Comece por um só. A reunião de números semanal, sozinha, já muda a operação, porque ela cria o hábito de decidir com dado. Os outros três podem entrar ao longo dos meses seguintes, conforme o time cresce. O que muda a estrutura de time por faixa de faturamento está em que time um e-commerce de R$1 milhão por mês precisa ter.

Conclusão

Escalar um e-commerce é, em boa parte, substituir a atenção do dono por processo. Quatro rituais com hora marcada, pauta fixa e decisão registrada fazem esse trabalho melhor que qualquer ferramenta nova, e custam menos. Se você quer saber qual deles falta primeiro na sua operação, faça um diagnóstico gratuito e saia com a agenda montada.
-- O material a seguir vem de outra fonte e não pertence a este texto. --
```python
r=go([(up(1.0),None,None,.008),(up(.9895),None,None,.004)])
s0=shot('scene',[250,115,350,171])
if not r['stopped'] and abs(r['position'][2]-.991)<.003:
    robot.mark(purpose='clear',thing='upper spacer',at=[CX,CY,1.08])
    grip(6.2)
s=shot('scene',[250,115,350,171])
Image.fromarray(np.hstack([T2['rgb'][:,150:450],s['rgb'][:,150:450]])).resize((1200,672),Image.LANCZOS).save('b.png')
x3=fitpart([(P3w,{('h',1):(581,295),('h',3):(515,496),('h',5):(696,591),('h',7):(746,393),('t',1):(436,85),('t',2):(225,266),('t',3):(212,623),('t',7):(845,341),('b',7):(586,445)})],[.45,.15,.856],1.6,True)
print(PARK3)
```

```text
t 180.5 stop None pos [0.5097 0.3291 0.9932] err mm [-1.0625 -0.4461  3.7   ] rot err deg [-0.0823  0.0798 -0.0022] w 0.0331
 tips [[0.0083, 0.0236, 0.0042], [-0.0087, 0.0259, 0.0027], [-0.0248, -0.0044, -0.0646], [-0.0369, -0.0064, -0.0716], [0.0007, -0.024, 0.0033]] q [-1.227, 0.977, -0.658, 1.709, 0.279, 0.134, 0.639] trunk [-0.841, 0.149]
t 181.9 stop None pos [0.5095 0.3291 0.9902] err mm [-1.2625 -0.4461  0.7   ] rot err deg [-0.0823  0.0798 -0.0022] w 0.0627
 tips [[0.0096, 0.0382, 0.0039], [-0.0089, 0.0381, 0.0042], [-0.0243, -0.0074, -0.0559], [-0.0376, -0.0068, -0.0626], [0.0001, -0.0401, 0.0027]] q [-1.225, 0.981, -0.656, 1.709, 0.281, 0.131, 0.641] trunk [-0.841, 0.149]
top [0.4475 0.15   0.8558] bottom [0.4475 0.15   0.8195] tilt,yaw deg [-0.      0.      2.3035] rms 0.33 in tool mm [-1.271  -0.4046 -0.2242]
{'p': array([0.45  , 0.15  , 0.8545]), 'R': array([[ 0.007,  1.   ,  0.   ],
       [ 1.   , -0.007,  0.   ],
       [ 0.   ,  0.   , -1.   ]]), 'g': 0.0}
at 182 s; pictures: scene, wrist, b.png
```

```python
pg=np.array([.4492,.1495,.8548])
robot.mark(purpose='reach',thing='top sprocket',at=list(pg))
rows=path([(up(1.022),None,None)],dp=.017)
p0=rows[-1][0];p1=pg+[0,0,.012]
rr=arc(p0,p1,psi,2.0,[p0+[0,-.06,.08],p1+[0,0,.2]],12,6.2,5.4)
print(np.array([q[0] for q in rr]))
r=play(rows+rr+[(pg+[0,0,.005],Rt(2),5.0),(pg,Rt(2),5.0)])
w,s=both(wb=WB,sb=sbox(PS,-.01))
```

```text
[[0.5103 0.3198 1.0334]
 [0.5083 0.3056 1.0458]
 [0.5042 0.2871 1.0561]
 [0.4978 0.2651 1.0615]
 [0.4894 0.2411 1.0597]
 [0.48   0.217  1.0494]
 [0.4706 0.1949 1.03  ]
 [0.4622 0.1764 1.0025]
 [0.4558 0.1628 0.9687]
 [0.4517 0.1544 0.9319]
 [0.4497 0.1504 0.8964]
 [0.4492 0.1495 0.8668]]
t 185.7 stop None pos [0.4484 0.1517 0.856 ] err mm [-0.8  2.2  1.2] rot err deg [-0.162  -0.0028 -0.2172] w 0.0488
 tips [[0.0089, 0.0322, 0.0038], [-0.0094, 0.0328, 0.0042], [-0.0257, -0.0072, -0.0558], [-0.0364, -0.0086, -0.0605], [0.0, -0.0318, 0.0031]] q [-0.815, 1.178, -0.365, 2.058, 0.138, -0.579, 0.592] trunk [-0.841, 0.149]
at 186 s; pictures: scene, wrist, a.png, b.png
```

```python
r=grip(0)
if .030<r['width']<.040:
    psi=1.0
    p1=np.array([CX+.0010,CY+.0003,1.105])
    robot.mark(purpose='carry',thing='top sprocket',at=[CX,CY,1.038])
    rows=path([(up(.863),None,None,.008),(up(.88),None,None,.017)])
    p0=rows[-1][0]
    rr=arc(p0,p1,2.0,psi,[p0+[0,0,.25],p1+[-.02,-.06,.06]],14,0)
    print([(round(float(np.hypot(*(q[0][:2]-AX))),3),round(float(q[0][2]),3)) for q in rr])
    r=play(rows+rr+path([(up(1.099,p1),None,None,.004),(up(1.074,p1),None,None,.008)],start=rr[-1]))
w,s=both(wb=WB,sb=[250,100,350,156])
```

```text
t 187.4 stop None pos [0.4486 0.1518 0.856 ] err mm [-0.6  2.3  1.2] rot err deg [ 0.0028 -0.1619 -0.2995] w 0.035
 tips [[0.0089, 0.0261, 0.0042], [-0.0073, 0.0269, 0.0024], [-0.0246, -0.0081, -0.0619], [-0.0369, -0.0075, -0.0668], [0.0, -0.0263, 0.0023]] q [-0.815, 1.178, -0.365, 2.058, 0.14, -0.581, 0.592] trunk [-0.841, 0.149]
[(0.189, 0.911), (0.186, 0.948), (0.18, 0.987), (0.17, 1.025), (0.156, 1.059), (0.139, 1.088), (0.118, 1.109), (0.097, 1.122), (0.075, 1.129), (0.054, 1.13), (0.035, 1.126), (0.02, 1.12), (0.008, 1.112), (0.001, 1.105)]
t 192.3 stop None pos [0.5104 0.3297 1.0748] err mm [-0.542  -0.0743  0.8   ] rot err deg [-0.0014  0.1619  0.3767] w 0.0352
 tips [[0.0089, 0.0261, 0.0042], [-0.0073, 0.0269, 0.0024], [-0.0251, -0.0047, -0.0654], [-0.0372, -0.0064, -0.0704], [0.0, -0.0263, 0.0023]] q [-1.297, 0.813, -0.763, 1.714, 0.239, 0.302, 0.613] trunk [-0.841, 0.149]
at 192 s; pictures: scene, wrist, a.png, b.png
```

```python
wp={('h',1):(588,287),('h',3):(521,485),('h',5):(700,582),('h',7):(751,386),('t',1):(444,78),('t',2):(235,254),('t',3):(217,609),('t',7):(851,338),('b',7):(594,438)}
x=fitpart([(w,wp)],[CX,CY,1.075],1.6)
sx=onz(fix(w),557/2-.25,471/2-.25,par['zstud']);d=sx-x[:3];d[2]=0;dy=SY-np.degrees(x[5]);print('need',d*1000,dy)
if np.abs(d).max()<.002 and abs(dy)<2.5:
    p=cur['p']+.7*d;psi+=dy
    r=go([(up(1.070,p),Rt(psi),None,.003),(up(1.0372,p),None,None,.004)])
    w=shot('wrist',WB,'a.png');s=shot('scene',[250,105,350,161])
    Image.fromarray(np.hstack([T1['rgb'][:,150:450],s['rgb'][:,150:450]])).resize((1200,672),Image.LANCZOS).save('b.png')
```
Cristiano Creczyenski, CEO da Metris
Sobre o autor

Cristiano Creczyenski

Cristiano Creczyenski é CEO da Metris e ajuda empreendedores a crescerem com Estratégia, Marketing de Performance, CRM e I.A. São mais de 17 anos de experiência em e-commerce e marketing digital. Já atuou com marcas como Lojas Colombo, Fila, Umbro, Melissa, Coza, Continental Ferramentas, Vinhos Collection e Pizzato, entre outras.

Perguntas frequentes

Perguntas frequentes

Quais rituais de gestão um e-commerce precisa ter?
Quatro cobrem a maior parte: reunião de números semanal, revisão de mídia semanal, comitê de produto e estoque quinzenal e fechamento mensal. Somados, custam cerca de quatro horas por semana.
Qual ritual começar primeiro?
A reunião de números semanal. Sozinha, ela já muda a operação, porque cria o hábito de decidir com dado em vez de impressão. Os outros entram conforme o time cresce.
A partir de que faturamento vale criar rituais?
Não é uma questão de faturamento, é de sintoma. Quando você já não consegue responder de cabeça qual foi a margem da semana passada, o ritual já deveria existir.
Por que não basta ter um dashboard?
Porque ferramenta mostra número e ritual obriga alguém a olhar e decidir. Loja com painel bonito e sem reunião de números continua decidindo por impressão, já que ninguém tem a obrigação de abrir o painel.
Como evitar que a reunião vire conversa sem decisão?
Hora fixa na agenda, pauta escrita que não muda, um responsável por levar o número pronto e uma decisão registrada no fim, com responsável e prazo. Sem pelo menos três desses quatro, o ritual não sobrevive.
Quem precisa participar da reunião de números?
O dono, quem cuida de mídia e quem cuida de operação. É uma reunião curta, de trinta a quarenta e cinco minutos, e o objetivo é decidir o que muda na semana, não prestar contas do que passou.